The not forgotten child

I know I fill this space up with constant information about our son,  and rarely do I mention our beautiful daughter Madison.  Not because she doesn’t deserve every single word on the page, but she is more reserved and private about her life.  I try very hard to respect her boundaries.   I don’t want to speak about her if she is not comfortable.   In this day and age, she is much more technologically savvy than I am, and you never know when she might pop in and take a look.

With all that said, I have to take the time to write about her tonight. She is such an amazing young lady who suprises me daily with her grace, beauty, wit, charm, intelligence,  heart of gold…. I could go on and on about all of her qualities,  but any parent knows what I am talking about.

I had the pleasure of going to her parent/teacher conference tonight.   All of her teachers commented on what a wonderful student she is and a joy to have in class.  She participates and is a leader.  She helps her peers out and has really stood out to them as a great student.  I am beyond pleased to report that she is a straight A student! 

This year has definitely brought new challenges.   A new school, riding the bus, getting up extra early and meeting a whole new set of friends.  I would be lying if I said I didn’t worry.  It just seems so much harder on kids these days at a much younger age.  Who knows,  maybe it has always been this hard, but now I am the parent so of course it seems harder ;).

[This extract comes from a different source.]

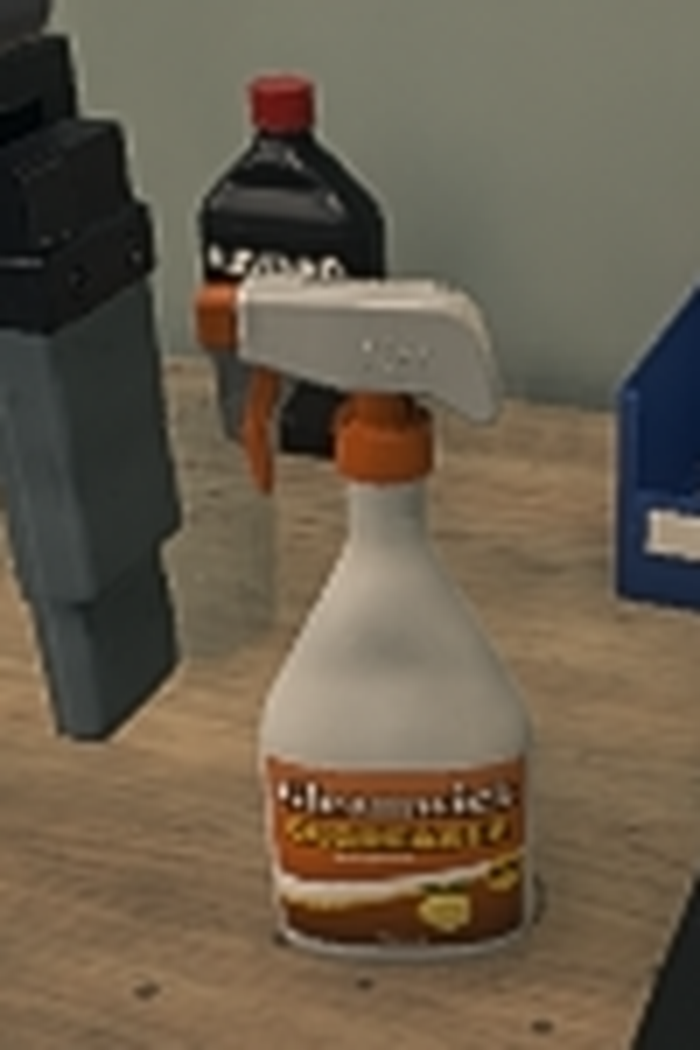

Times are different,  they have access to so much and we worry.  We have our nice little arguments over her phone and what is and is not allowed. Sometimes it is really hard to explain that just because other kids have things doesn’t entitle you to have it too.  We have very different rules than some of her friends and that has been hard to get across to her.  But overall,  we are very blessed to have a sweet daughter.

She has had a little hard time adjusting to not being in the same school as Nathan.  She worries about him so much. She knew she could always look out for him when they were at the same school and she has been a little unsettled at the idea of him being without her.  She loves her brother so much and he idolozes her.  They have always been very close and we hope that relationship will always continue to grow. 

Big stuff coming up as always.  We go on October 7th for his latest DNA testing results.  This is the one time I am praying that they don’t find anything.  It is such a double edged sword.  What they are looking for this time would be devastating, so we of course pray very hard that this is not it.  However, if they don’t find anything,  it just means another round that will take 4-6 more months of waiting. 

For all of those who have commented to me about what is “wrong” with Nathan, let me be very clear.  Nothing is “wrong” with Nathan.  We as parents are merely trying to figure out what is “causing” all these issues with him.  He is a wonderfully,  beautifully made child.  God did not make a mistake, he made my son.   I just want to know all I can to help him have the best life possible.  Wouldn’t any parent want that for their child?

After our appointment,  we will be leaving for our annual cruise. We are in desperate need of some R&R.   We have had our fair share of junk this year and need a break.  My parents have the wonderful job of house/dog sitting for us, but it helps to know that all is well here. 

Thank you to those who have reached out to me to see how we are doing.  I feel very disconnected from the world and the calls, texts and emails are very nice to get.

Thank you to all who read this and for loving my family.